Nationally, the picture is similar. In results released last week, the poll found that 72% of Latino households around the country reported they’re facing serious financial problems, double the share of whites who said so. And 46% of Latino households reported they have used up all or most of their savings during the pandemic.
How Poverty Differs for Latinos
Nationally, the poll found that 63% of Latinos reported loss of household income either through reduced hours or wages, furloughs or job loss since the start of the pandemic.
But Latinos have kept working through the crisis, said David Hayes-Bautista, a professor of medicine and public health at UCLA.
“In Washington, the idea is you’re poor because you don’t work. That’s not the issue with Latinos,” he said. “Latinos work. But they’re poor. The problem is, we don’t pay them.”
Latinos have the highest rate of labor force participation of any group in California. In March, when state and local officials shut down many businesses, Latinos lost jobs like everyone else. But Latinos got back to work faster.
“In April, the Latino [labor force participation] rate bounced right back up and actually has continued to increase slowly, whereas the non-Latino rate is dropping,” Hayes-Bautista said. “The reward that Latinos have for their high work ethic is a high rate of poverty.”

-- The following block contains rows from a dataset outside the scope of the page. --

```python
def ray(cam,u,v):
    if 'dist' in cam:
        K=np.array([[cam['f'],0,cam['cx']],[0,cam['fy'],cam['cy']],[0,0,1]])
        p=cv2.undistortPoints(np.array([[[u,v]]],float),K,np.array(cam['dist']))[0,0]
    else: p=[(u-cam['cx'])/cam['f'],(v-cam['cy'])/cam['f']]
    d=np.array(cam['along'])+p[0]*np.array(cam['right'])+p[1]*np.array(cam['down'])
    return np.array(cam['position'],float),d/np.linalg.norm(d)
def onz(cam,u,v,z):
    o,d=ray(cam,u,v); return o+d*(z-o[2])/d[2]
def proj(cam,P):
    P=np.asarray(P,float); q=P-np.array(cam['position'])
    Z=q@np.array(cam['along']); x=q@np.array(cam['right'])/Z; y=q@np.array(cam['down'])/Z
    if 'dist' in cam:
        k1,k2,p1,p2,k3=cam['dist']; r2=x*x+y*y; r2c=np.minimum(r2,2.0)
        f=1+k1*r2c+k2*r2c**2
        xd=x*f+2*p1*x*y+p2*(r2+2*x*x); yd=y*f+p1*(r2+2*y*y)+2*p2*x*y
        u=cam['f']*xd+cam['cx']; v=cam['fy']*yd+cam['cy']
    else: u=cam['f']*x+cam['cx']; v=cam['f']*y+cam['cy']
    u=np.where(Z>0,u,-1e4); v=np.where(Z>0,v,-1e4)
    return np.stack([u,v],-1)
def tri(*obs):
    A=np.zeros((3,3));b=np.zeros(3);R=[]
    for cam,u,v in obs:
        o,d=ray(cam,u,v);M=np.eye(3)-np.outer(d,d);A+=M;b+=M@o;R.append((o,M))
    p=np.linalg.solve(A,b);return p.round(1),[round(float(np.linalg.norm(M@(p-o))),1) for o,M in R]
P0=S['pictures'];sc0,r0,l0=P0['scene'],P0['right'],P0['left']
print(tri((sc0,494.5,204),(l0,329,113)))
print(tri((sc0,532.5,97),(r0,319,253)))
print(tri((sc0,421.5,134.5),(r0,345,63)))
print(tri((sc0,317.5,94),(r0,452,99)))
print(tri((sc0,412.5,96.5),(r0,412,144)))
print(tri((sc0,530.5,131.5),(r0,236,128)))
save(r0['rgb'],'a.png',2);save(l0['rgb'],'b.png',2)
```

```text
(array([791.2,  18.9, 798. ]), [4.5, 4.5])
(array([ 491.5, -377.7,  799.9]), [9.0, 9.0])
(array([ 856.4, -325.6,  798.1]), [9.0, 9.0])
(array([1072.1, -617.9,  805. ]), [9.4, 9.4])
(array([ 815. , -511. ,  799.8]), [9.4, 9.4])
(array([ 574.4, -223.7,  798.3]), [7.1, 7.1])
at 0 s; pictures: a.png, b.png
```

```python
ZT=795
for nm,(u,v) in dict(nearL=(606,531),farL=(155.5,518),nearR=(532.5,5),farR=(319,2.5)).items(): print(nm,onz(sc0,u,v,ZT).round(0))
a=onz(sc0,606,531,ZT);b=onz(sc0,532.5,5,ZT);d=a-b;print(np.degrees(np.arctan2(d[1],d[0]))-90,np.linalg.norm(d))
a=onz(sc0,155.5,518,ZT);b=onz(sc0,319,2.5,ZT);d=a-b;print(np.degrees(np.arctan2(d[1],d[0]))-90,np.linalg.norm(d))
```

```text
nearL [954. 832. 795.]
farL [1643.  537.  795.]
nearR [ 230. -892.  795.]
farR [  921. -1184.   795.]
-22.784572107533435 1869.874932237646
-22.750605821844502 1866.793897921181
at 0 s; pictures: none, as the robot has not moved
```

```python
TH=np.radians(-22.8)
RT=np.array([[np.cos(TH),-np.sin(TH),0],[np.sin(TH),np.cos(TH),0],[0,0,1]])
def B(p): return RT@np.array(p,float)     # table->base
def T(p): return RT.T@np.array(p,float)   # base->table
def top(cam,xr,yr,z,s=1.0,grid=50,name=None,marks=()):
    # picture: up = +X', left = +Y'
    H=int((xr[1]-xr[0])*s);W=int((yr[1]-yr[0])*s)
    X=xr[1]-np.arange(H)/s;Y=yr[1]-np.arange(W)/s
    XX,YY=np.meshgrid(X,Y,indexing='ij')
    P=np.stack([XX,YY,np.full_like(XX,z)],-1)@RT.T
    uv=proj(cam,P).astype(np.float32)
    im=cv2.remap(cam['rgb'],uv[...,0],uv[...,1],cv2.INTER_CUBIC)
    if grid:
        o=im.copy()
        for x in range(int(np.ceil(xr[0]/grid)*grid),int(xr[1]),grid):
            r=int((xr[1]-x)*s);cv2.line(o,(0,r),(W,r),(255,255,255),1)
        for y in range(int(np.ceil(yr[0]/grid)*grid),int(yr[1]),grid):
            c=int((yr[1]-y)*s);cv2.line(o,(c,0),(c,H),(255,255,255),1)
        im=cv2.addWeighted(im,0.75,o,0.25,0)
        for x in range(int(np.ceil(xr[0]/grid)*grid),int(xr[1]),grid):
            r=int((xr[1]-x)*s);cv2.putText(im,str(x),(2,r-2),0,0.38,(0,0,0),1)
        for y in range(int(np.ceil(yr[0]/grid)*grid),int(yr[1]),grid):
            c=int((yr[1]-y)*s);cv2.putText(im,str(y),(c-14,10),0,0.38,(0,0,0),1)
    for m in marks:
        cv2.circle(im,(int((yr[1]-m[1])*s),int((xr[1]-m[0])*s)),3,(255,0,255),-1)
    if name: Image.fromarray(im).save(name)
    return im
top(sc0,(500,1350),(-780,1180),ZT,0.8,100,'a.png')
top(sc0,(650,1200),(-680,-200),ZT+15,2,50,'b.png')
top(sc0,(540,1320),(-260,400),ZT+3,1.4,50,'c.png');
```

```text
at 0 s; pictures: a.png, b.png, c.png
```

That work ethic has also contributed to a much higher rate of COVID-19. Hayes-Bautista pointed out that in California, as in some other regions in the U.S., Latinos tend to hold many of the jobs that have been deemed essential, and that’s made them highly susceptible to the coronavirus. Latinos now account for 60% of COVID-19 cases in California, even though they’re about 40% of the population.
Not only are they getting infected, but there’s been nearly a fivefold increase in working-age Latinos dying from the coronavirus since May.

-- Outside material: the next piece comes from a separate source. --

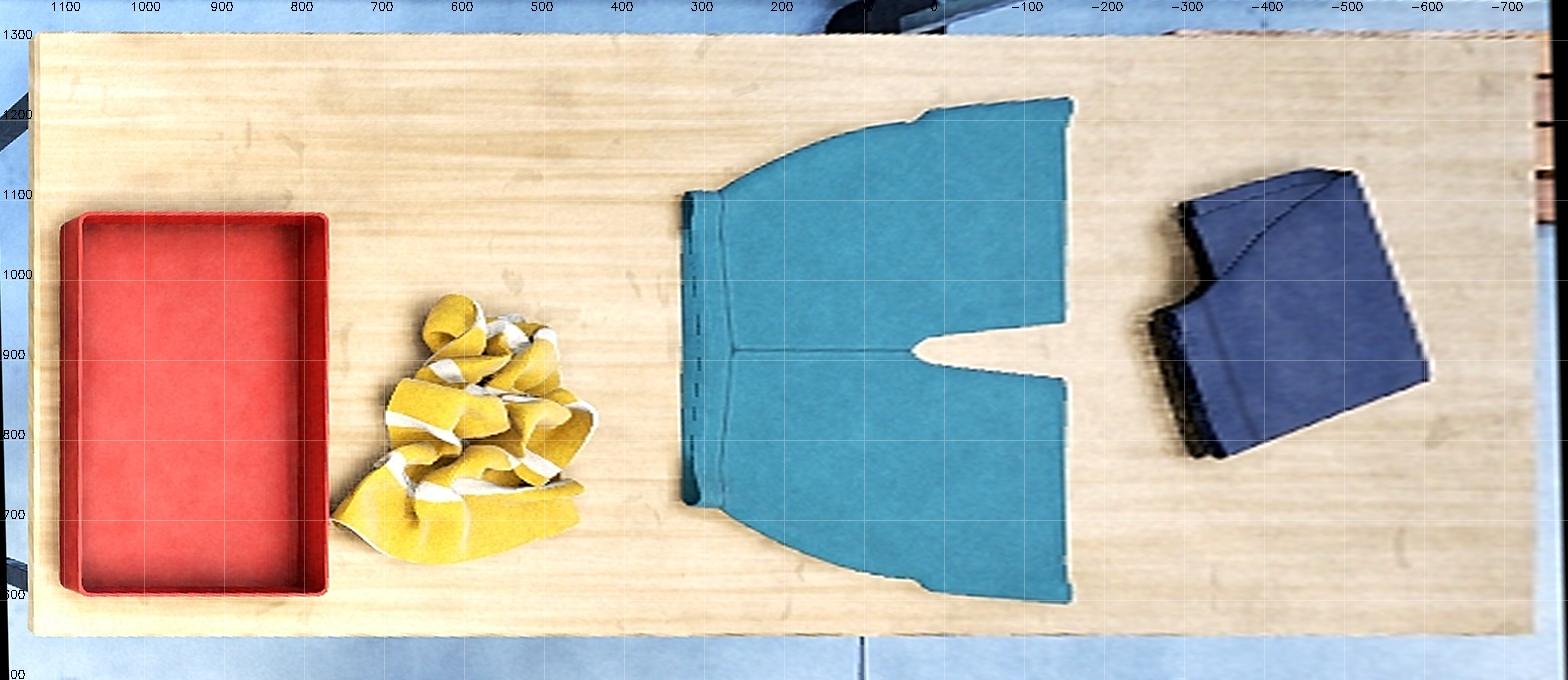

“These are workers usually in their prime years — peak earning power and everything else,” Hayes-Bautista said. “Latinos between 50 and 69, those are the ones that are being hit the hardest. That’s pretty worrying.”
Exposed — And Often Without Health Insurance
Nationally, according to the poll, 1 in 4 Latino households report serious problems affording medical care during the pandemic.

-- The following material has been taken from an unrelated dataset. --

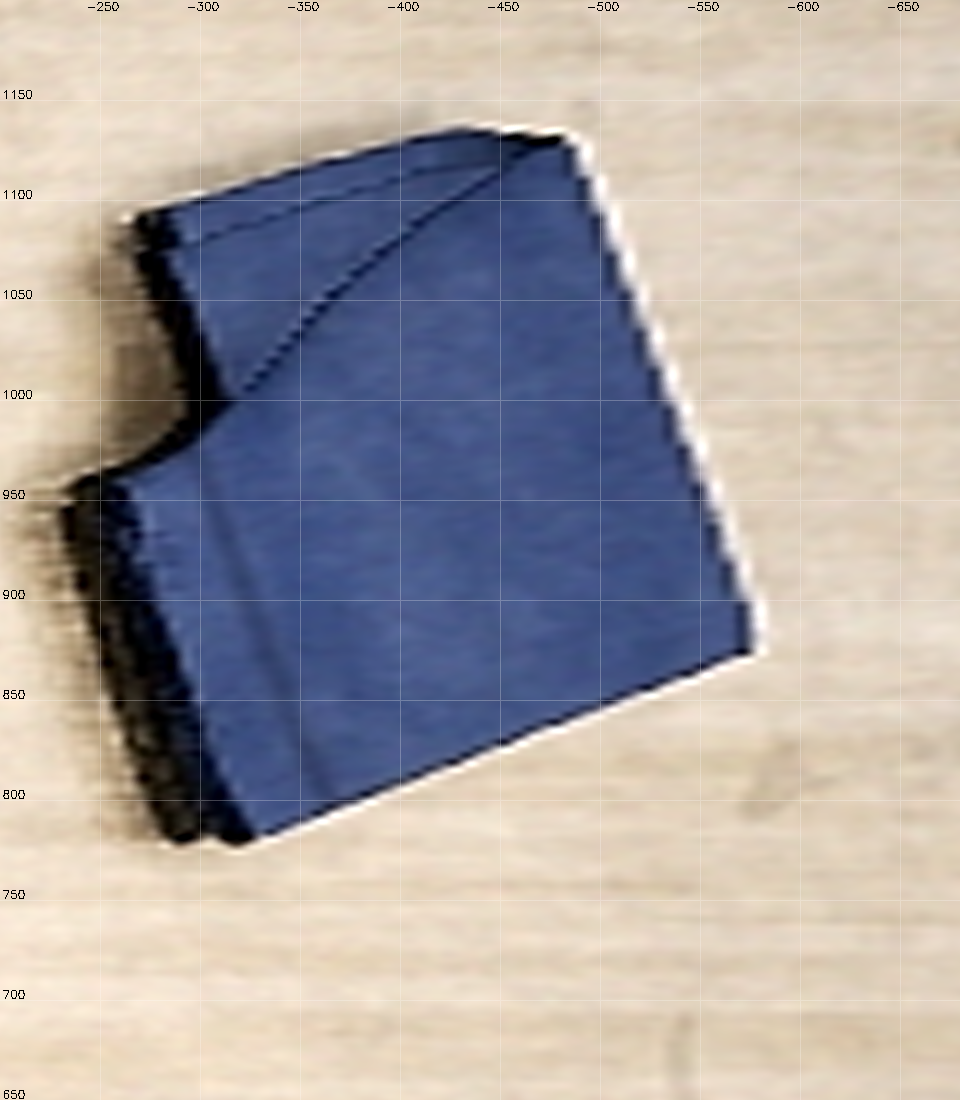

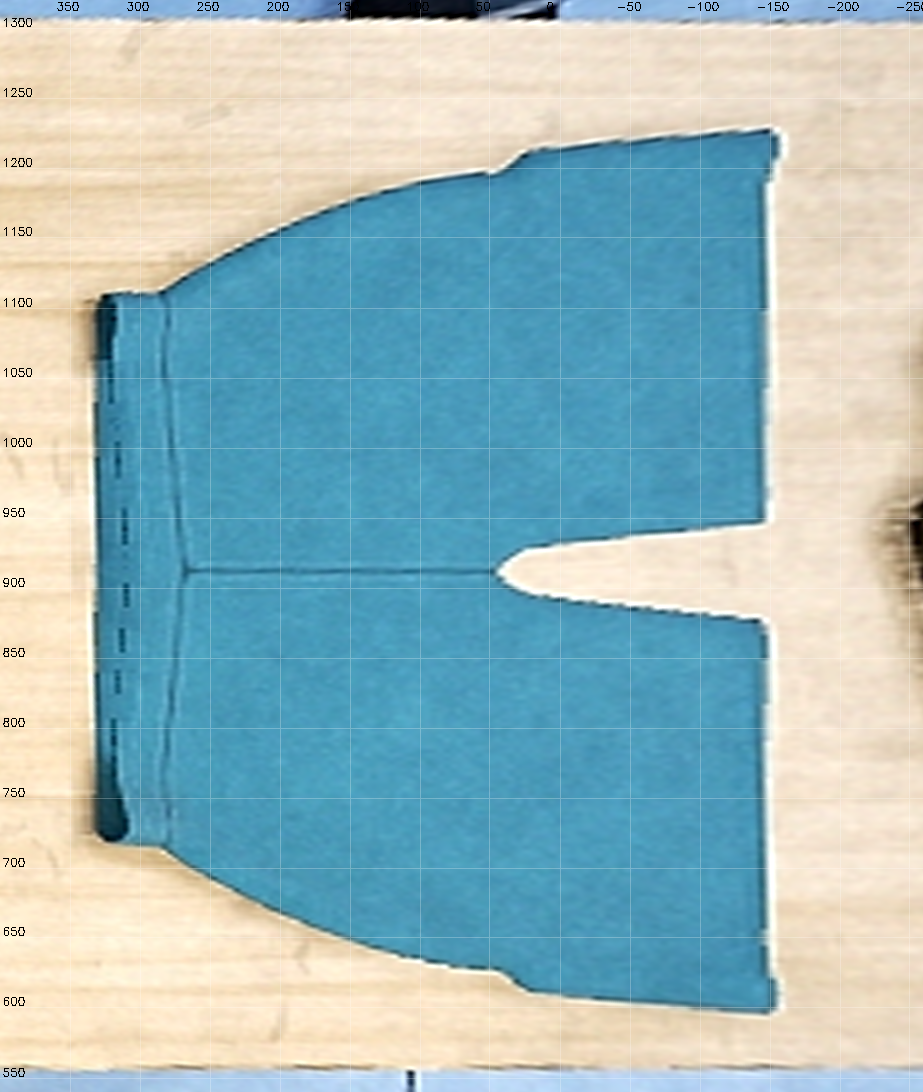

Many of the essential jobs that Latinos are more likely to perform — farmworker or nursing home aide or other contract work, for example — lack benefits. That means some Latinos are more exposed to the coronavirus and less likely to have health insurance because they don’t get coverage through an employer.
Others, such as Mariel Alvarez, lack health insurance because of citizenship restrictions. She lives with her parents and sisters in Los Angeles County’s San Fernando Valley. Alvarez lost her sales job and her employer-sponsored health insurance when the pandemic hit in March, she said. Then she got sick.
Eventually, her whole family was ill. Alvarez had to pay out-of-pocket to go to a CVS clinic near her home. But after a couple of $50 visits, it got too expensive.
“I just couldn’t afford to continue to go to the doctor,” she said. She suspected it was COVID-19 but was unable to get tested.
Now that she’s recovered, getting a job with health insurance is crucial because she doesn’t qualify for any state or federal support. Alvarez is undocumented and was brought to the U.S. by her parents as a child from Bolivia. She’s one of roughly 640,000 immigrants who has a permit allowing her to work and defer deportation under the Deferred Action for Childhood Arrivals program, or DACA.
“I don’t want to jeopardize that,” Alvarez said. “You’re not supposed to use any of the government assistance when you’re on that. You’re only supposed to work, and that’s it.”
The pandemic has created a big need for one job: contact tracers. So Alvarez completed a free certificate online in the hope it will give her an edge. She’s going through the application process; if she gets hired, she hopes to have benefits again.
In the meantime, she’ll do her best not to get sick.
Jackie Fortiér is a health reporter for KPCC and LAist.com.
This story is part of a partnership that includes KPCC, NPR and KHN.